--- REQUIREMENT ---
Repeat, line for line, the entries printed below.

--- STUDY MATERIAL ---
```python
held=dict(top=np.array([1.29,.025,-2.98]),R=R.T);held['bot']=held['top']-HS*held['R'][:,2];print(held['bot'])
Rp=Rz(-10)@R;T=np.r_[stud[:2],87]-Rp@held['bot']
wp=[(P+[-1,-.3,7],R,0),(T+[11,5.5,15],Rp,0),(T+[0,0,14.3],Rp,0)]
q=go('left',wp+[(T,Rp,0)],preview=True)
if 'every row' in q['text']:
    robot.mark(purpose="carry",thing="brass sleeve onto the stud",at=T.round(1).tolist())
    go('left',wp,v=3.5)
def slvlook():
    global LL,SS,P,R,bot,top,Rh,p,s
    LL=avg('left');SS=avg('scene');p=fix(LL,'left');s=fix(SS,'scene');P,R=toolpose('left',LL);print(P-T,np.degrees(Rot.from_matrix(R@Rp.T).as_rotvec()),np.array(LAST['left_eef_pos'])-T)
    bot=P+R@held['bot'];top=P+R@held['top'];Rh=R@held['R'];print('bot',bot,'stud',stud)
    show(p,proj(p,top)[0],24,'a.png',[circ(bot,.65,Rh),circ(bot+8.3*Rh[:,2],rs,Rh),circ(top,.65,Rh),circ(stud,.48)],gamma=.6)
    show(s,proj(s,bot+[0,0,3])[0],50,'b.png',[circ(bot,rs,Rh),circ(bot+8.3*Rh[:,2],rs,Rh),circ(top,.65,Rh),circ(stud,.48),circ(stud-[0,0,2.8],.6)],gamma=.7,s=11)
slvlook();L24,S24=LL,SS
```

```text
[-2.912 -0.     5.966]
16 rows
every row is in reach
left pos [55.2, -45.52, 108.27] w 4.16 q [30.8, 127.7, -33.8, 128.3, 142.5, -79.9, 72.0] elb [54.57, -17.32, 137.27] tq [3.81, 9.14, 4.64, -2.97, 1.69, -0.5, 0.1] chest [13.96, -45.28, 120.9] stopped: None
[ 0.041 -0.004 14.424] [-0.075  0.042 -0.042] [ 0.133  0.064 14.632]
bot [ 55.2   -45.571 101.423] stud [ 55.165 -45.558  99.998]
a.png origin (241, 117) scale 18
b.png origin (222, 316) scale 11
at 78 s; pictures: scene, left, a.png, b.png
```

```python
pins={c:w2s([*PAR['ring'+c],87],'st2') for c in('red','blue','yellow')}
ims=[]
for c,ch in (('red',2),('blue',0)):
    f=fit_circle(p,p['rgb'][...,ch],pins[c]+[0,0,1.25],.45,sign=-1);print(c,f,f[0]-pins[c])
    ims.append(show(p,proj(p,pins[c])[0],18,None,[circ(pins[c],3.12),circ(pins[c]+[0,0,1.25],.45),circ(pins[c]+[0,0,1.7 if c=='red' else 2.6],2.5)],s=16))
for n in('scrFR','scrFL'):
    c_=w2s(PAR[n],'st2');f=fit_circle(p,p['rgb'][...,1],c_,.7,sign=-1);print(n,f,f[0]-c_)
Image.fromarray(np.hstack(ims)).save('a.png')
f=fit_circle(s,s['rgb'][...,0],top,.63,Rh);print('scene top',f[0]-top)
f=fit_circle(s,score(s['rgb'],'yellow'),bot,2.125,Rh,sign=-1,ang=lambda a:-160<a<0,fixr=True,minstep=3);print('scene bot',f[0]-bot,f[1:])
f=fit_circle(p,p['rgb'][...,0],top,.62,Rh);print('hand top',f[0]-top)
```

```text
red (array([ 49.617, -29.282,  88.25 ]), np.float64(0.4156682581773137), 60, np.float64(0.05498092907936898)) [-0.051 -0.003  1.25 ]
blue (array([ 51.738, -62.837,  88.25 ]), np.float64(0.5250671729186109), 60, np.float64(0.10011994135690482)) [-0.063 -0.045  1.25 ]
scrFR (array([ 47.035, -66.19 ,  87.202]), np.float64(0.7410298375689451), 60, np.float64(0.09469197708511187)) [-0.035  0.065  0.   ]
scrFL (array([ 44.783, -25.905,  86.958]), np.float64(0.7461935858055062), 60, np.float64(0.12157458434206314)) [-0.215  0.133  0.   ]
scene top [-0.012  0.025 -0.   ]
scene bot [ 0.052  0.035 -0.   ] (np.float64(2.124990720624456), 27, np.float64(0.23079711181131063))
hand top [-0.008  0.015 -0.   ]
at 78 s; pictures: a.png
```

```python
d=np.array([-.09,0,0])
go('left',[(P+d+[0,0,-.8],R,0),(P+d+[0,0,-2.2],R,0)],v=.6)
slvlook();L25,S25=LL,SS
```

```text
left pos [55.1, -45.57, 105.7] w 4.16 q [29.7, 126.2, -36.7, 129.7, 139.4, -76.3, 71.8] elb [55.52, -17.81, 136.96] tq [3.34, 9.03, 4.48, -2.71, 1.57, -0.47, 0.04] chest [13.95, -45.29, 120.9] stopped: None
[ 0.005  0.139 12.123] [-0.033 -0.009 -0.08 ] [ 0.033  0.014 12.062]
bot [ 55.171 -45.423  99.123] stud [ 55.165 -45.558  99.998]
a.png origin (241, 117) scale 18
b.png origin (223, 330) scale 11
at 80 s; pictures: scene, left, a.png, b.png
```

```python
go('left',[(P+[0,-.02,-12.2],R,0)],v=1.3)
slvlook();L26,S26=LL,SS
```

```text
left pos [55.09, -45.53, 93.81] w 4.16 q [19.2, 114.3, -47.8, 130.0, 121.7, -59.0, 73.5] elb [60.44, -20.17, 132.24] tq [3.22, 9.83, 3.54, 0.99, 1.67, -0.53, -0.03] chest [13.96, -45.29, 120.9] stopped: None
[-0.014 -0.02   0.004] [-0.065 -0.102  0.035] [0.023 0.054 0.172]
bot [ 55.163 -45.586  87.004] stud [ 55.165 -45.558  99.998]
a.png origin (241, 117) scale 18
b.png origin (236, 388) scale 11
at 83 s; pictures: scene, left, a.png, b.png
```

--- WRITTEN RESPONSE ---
```python
held=dict(top=np.array([1.29,.025,-2.98]),R=R.T);held['bot']=held['top']-HS*held['R'][:,2];print(held['bot'])
Rp=Rz(-10)@R;T=np.r_[stud[:2],87]-Rp@held['bot']
wp=[(P+[-1,-.3,7],R,0),(T+[11,5.5,15],Rp,0),(T+[0,0,14.3],Rp,0)]
q=go('left',wp+[(T,Rp,0)],preview=True)
if 'every row' in q['text']:
    robot.mark(purpose="carry",thing="brass sleeve onto the stud",at=T.round(1).tolist())
    go('left',wp,v=3.5)
def slvlook():
    global LL,SS,P,R,bot,top,Rh,p,s
    LL=avg('left');SS=avg('scene');p=fix(LL,'left');s=fix(SS,'scene');P,R=toolpose('left',LL);print(P-T,np.degrees(Rot.from_matrix(R@Rp.T).as_rotvec()),np.array(LAST['left_eef_pos'])-T)
    bot=P+R@held['bot'];top=P+R@held['top'];Rh=R@held['R'];print('bot',bot,'stud',stud)
    show(p,proj(p,top)[0],24,'a.png',[circ(bot,.65,Rh),circ(bot+8.3*Rh[:,2],rs,Rh),circ(top,.65,Rh),circ(stud,.48)],gamma=.6)
    show(s,proj(s,bot+[0,0,3])[0],50,'b.png',[circ(bot,rs,Rh),circ(bot+8.3*Rh[:,2],rs,Rh),circ(top,.65,Rh),circ(stud,.48),circ(stud-[0,0,2.8],.6)],gamma=.7,s=11)
slvlook();L24,S24=LL,SS
```

```text
[-2.912 -0.     5.966]
16 rows
every row is in reach
left pos [55.2, -45.52, 108.27] w 4.16 q [30.8, 127.7, -33.8, 128.3, 142.5, -79.9, 72.0] elb [54.57, -17.32, 137.27] tq [3.81, 9.14, 4.64, -2.97, 1.69, -0.5, 0.1] chest [13.96, -45.28, 120.9] stopped: None
[ 0.041 -0.004 14.424] [-0.075  0.042 -0.042] [ 0.133  0.064 14.632]
bot [ 55.2   -45.571 101.423] stud [ 55.165 -45.558  99.998]
a.png origin (241, 117) scale 18
b.png origin (222, 316) scale 11
at 78 s; pictures: scene, left, a.png, b.png
```

```python
pins={c:w2s([*PAR['ring'+c],87],'st2') for c in('red','blue','yellow')}
ims=[]
for c,ch in (('red',2),('blue',0)):
    f=fit_circle(p,p['rgb'][...,ch],pins[c]+[0,0,1.25],.45,sign=-1);print(c,f,f[0]-pins[c])
    ims.append(show(p,proj(p,pins[c])[0],18,None,[circ(pins[c],3.12),circ(pins[c]+[0,0,1.25],.45),circ(pins[c]+[0,0,1.7 if c=='red' else 2.6],2.5)],s=16))
for n in('scrFR','scrFL'):
    c_=w2s(PAR[n],'st2');f=fit_circle(p,p['rgb'][...,1],c_,.7,sign=-1);print(n,f,f[0]-c_)
Image.fromarray(np.hstack(ims)).save('a.png')
f=fit_circle(s,s['rgb'][...,0],top,.63,Rh);print('scene top',f[0]-top)
f=fit_circle(s,score(s['rgb'],'yellow'),bot,2.125,Rh,sign=-1,ang=lambda a:-160<a<0,fixr=True,minstep=3);print('scene bot',f[0]-bot,f[1:])
f=fit_circle(p,p['rgb'][...,0],top,.62,Rh);print('hand top',f[0]-top)
```

```text
red (array([ 49.617, -29.282,  88.25 ]), np.float64(0.4156682581773137), 60, np.float64(0.05498092907936898)) [-0.051 -0.003  1.25 ]
blue (array([ 51.738, -62.837,  88.25 ]), np.float64(0.5250671729186109), 60, np.float64(0.10011994135690482)) [-0.063 -0.045  1.25 ]
scrFR (array([ 47.035, -66.19 ,  87.202]), np.float64(0.7410298375689451), 60, np.float64(0.09469197708511187)) [-0.035  0.065  0.   ]
scrFL (array([ 44.783, -25.905,  86.958]), np.float64(0.7461935858055062), 60, np.float64(0.12157458434206314)) [-0.215  0.133  0.   ]
scene top [-0.012  0.025 -0.   ]
scene bot [ 0.052  0.035 -0.   ] (np.float64(2.124990720624456), 27, np.float64(0.23079711181131063))
hand top [-0.008  0.015 -0.   ]
at 78 s; pictures: a.png
```

```python
d=np.array([-.09,0,0])
go('left',[(P+d+[0,0,-.8],R,0),(P+d+[0,0,-2.2],R,0)],v=.6)
slvlook();L25,S25=LL,SS
```

```text
left pos [55.1, -45.57, 105.7] w 4.16 q [29.7, 126.2, -36.7, 129.7, 139.4, -76.3, 71.8] elb [55.52, -17.81, 136.96] tq [3.34, 9.03, 4.48, -2.71, 1.57, -0.47, 0.04] chest [13.95, -45.29, 120.9] stopped: None
[ 0.005  0.139 12.123] [-0.033 -0.009 -0.08 ] [ 0.033  0.014 12.062]
bot [ 55.171 -45.423  99.123] stud [ 55.165 -45.558  99.998]
a.png origin (241, 117) scale 18
b.png origin (223, 330) scale 11
at 80 s; pictures: scene, left, a.png, b.png
```

```python
go('left',[(P+[0,-.02,-12.2],R,0)],v=1.3)
slvlook();L26,S26=LL,SS
```

```text
left pos [55.09, -45.53, 93.81] w 4.16 q [19.2, 114.3, -47.8, 130.0, 121.7, -59.0, 73.5] elb [60.44, -20.17, 132.24] tq [3.22, 9.83, 3.54, 0.99, 1.67, -0.53, -0.03] chest [13.96, -45.29, 120.9] stopped: None
[-0.014 -0.02   0.004] [-0.065 -0.102  0.035] [0.023 0.054 0.172]
bot [ 55.163 -45.586  87.004] stud [ 55.165 -45.558  99.998]
a.png origin (241, 117) scale 18
b.png origin (236, 388) scale 11
at 83 s; pictures: scene, left, a.png, b.png
```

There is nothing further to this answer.